Applying to Medicine – Step 4 (Interviews)

If you’ve gotten to the interview stage – CONGRATS! Getting to this point is no mean feat; you’re just one step away from Med School eeeek!!

I was very fortunate to get interviews at Barts, Southampton, Kings and Warwick – and each was a totally different experience. Of course I’m not allowed to detail the exact setup of each interview, but I can give you some general ideas of what to expect and how to prepare.

Each university has a unique way of interviewing candidates, some have a panel set-up, some are MMIs, some are group discussions, some involve analysing a piece of text/video and some involve teamwork. I would strongly advise buying the iscmedical ‘Medical School Interviews’ book: it contains almost everything you need to know for interviews and over 150 typical questions to expect – it’s a MUST HAVE. 

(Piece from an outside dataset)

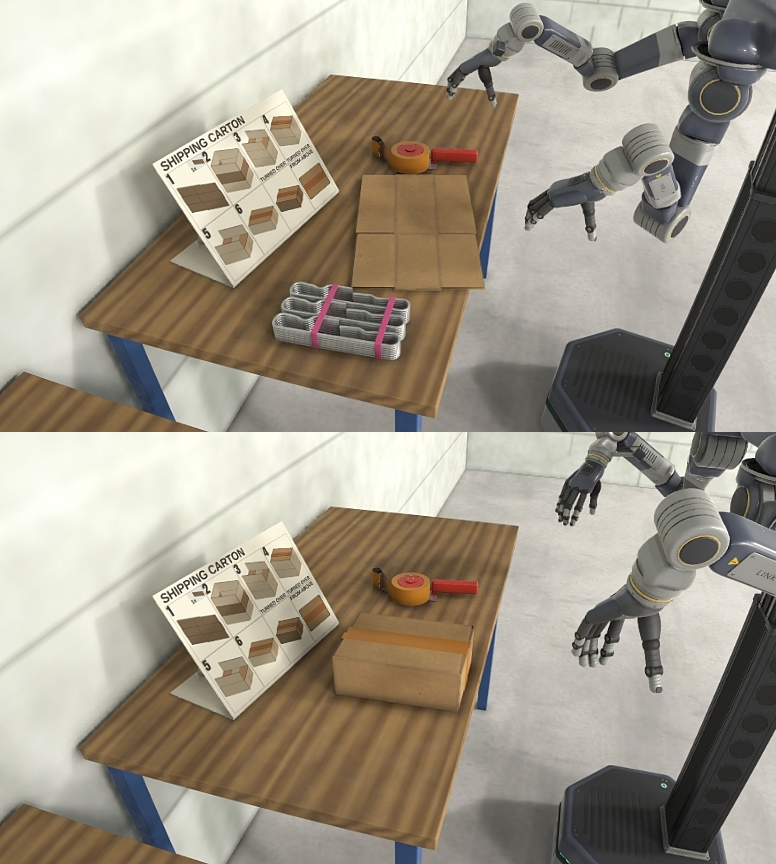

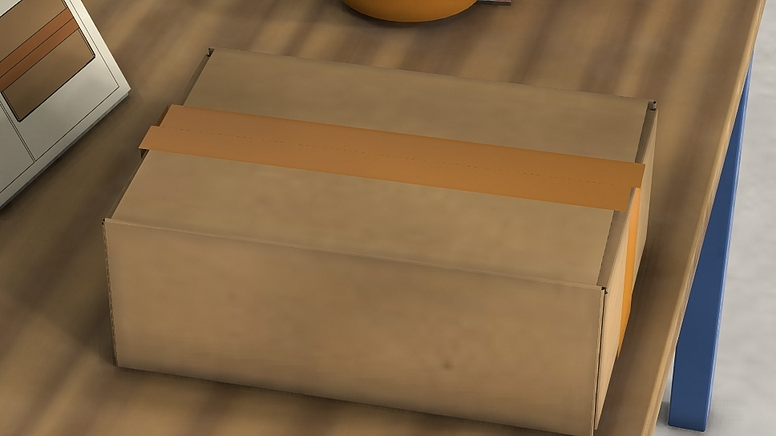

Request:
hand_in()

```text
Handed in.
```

  • First impressions are everything. The way you hold yourself when you initially walk into the room will immediately give the interviewers an idea of who you are.
  • To shake hands or to not shake hands…. that is the question! Each interview will be totally different – and generally, you’ll know whether or not shaking hands is appropriate or not as soon as you walk in.
  • Smile! Don’t forget to smile and appear friendly. Even if you’re internally freaking out.
  • Body language is key. From eye contact to nodding to maintaining a strong posture, you have to present yourself as a calm, positive and confident individual.
  • Be yourself. Don’t try and memorise answers you’ve seen online or in the textbook. Be authentic. Be honest. Be you. If they don’t like you for you, then they’re not the right university.
  • Remember, they’re just people! I know it’s easier said than done, but just remember the interviewers aren’t out to get you – they WANT to find ideal candidates (people like you) so don’t be afraid! Relax, the last thing you want to do is allow your nerves to get in the way of your dream career.
  • Read up on the university. And then shape your responses accordingly. Universities always outline the type of student they’re looking for on their website, so try and incorporate those characteristics into the anecdotes you tell them.
  • Humour – yay or nay? This is a tricky one, because everyone’s sense of humour is different, but it never hurts to show your light-hearted side.
  • Don’t panic if the interview doesn’t go to plan. Trust me. My interview at King’s went terribly (in my opinion) – I messed up at almost every MMI station, ran out of things to say in some of them, and in my panic I even ended up talking about Balamory at one of the stations (who even am I). Despite the endless disasters during that day, I somehow managed to get an offer from them!! Proof that you never quite know how you’ve performed in an interview until you get the feedback, so there’s no point panicking about it afterwards. Just give it your all and pray for the best!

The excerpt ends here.